Tue. Jul 23rd, 2024

Graphic created by Evan Brooks using Wix. 


This article will be the first in a series of features, where each week I will be highlighting a specific quality that, if practiced, will improve your life. I wanted to start this series to offer what experience I have gained through the years, in various leadership roles, to anyone willing to listen. My most recent leadership role was serving as the President of the Student Government Association at Bucks County Community College, the college I was at before West Chester University.

Each quality I will present has helped me in some way or another while serving in my various roles. In this first edition of the series, I delve into patience. I chose to start with patience because it is a foundational quality when it comes to dealing with others and enjoying life a little bit more.
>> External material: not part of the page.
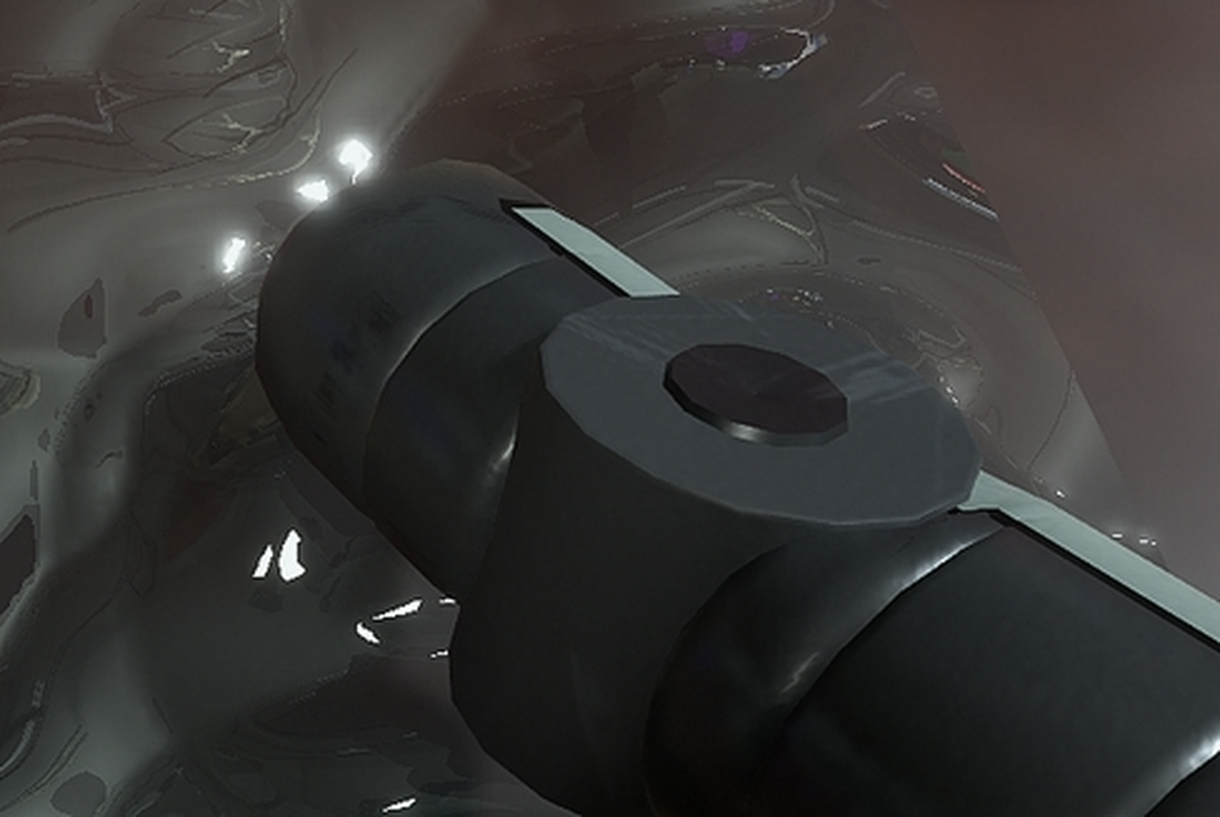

Patience is an eight-letter word that often goes along with the word tolerance, as in, if you are patient with something or someone, you are engaging in an act of tolerance toward that thing or person. I want to encourage the reader to think of patience in a different light.

I want to encourage the reader to think of patience in a different light.

You can tolerate anything, but it takes a little more to begin to care. Too often when we are being patient — say waiting in a line or waiting for someone to finish their thought — we don’t do much in the way of caring. Sitting in that moment praying for it to end or speed up is usually what occupies the mind.

Time is a limited resource in all our lives, which is why it is important to enjoy the moments that we find boring just as much as we enjoy those moments we can’t get enough of. Seek to be mentally present just as much as you are physically present.

Enjoy every moment possible, even the boring ones: because in every second, meaning can be found. To understand the true meaning of patience, we don’t have to look that far; trees are the embodiment of patience. There are trees that can wait years as seeds, waiting for the right conditions, before they begin to sprout and grow.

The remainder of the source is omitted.